Orange Ready for the Next Big Challenges
Having established itself as a major Pay TV provider and pioneered multi-screen TV, Orange provides one of the best examples of how a telco can transform itself from a voice/data provider to a media company. The France Telecom brand also demonstrates the impact that video-over-IP has had on the TV industry in the last decade. It now provides a pointer to where the rest of the industry may move next as it looks to develop a converged backend for TV services that are currently running over multiple access networks, with the possibility that eventually all video services might be delivered as HTTP.
Luc Barnaud, VP, TV at Orange Technocentre, says the key differentiator for Orange in the TV market today is the way it can provide a complete TV experience. This starts by combining live and on-demand, with VOD, SVOD and catch-up TV still proving a strong consumer benefit compared to broadcast-centric network services, he notes. It also means offering services on the TV, PC, mobile, tablets and connected TVs. Finally, Orange makes its services accessible on the portable devices outside the home as well as inside. “Allowing customers to use their service on multiple screens in different places represents a compelling option,” Barnaud declares.
With the growing popularity of over-the-top video and the increasing penetration of connected TV devices, all service providers now need a strategy to both counter and embrace online video, and potentially monetize it. Orange is no exception. The company provides a content portal on LG televisions in France already, something that gives existing Orange customers and other consumers more opportunities to engage with the brand. It is also engaged with other device manufacturers.
Meanwhile, like a number of major telcos, the company will use its own CDN (Content Delivery Network) to ensure it has a stake in the delivery of OTT video (and the opportunity to improve the Quality of Experience for online services). “CDN infrastructure is a natural extension of our networks and service platforms and leverages our historical skills as an operator,” Barnaud says, pointing to QoS management, 24/24 availability and systems reliability among other core Orange competencies.

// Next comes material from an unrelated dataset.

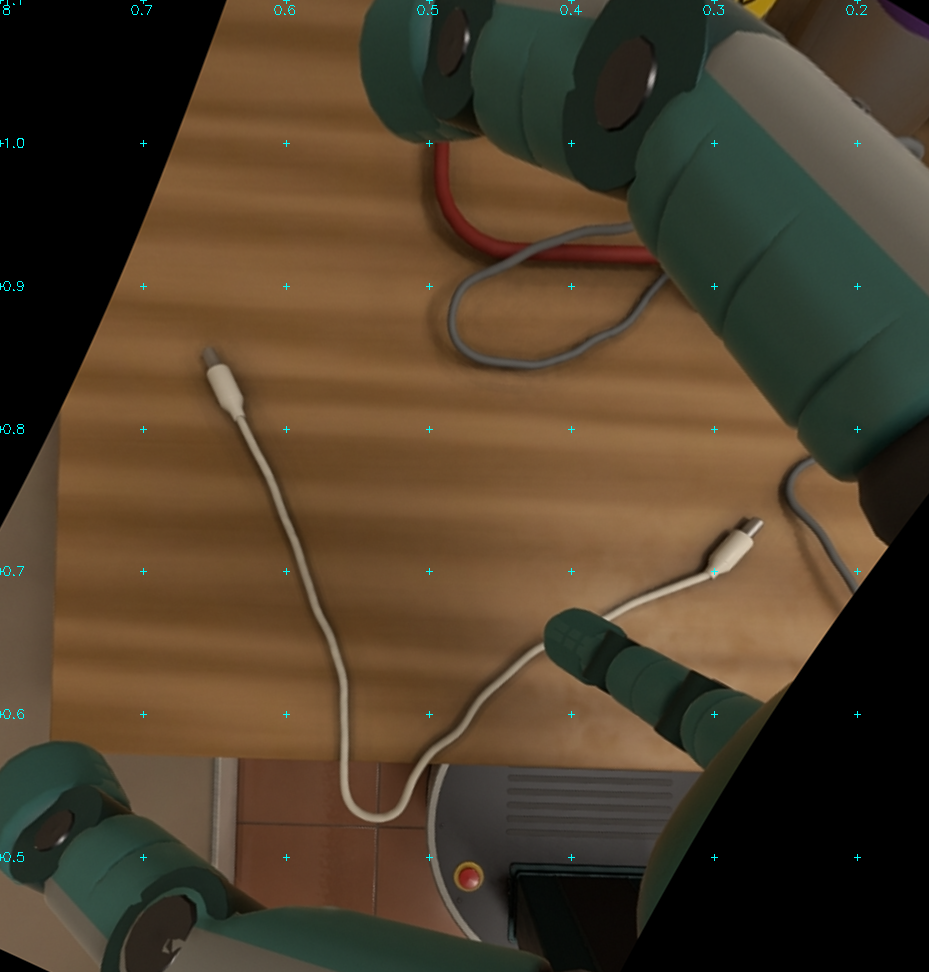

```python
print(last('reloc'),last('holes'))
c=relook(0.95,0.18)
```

The company is also gearing itself to integrate Web-powered entertainment experiences into the IPTV offering more closely. Barnaud explains: “We have had a browser-based strategy for several years and can use our expertise to provide an enriched TV experience that can take advantage of content from the Web, like interactive TV ads connecting to third-party Web servers, and specific events that mix live and Web content.” He says Orange is currently working on a content recommendation solution that harnesses social networks, providing an example of how it can go further in exploiting Web content.
“Our approach to integrating Web services on TV remains very TV-centric,” he adds. “We aim to deliver relevant and tailored services to the customer. Today, the Web as we know it on PC is not easy to use on a TV. Our job is to select the right services and make them relevant on TV in terms of usage.”
Barnaud points out that overall, it is the guarantee of a premium quality service that sets Orange apart from today’s over-the-top services, however. He highlights the company’s end-to-end control of the content distribution chain and the associated services, from the content platform and portals to the end user device, including network elements covering CDNs, routers, DSLAMs and domestic gateways. In short, the company has the infrastructure to compete on every level, whether via broadband or the managed network.
One of the next big challenges for Orange, and one that will confront most major Pay TV operators in the next few years, is how to rationalise the service delivery that is now encompassing multiple access networks, managed and unmanaged video and an increasing array of devices. Barnaud reveals: “We are working on the convergence of our content platforms, starting with the unification of the content management and other service enablers. We are also working on the convergence of the content specific protocols that were previously different according to the screen and access used.”
With Orange’s TV service now available via FTTH and DSL, and live feeds coming over satellite and digital terrestrial as well as IPTV, the company is also migrating to a unique core platform for all its fixed TV services. Barnaud acknowledges the growing interest in the industry around the possibility that all video services across all platforms could converge around HTTP adaptive streaming, including for set-top boxes. He says: “Given the success of the protocols and formats that emerged from the web and IT actors, it is difficult not to consider that kind of convergence.”
He says the challenge, as a network and service operator, is to find the balance that delivers the benefits of open protocols and softwares and the performance, security and quality that is enabled by a good vertical, end-to-end integration of content, platforms, networks and devices.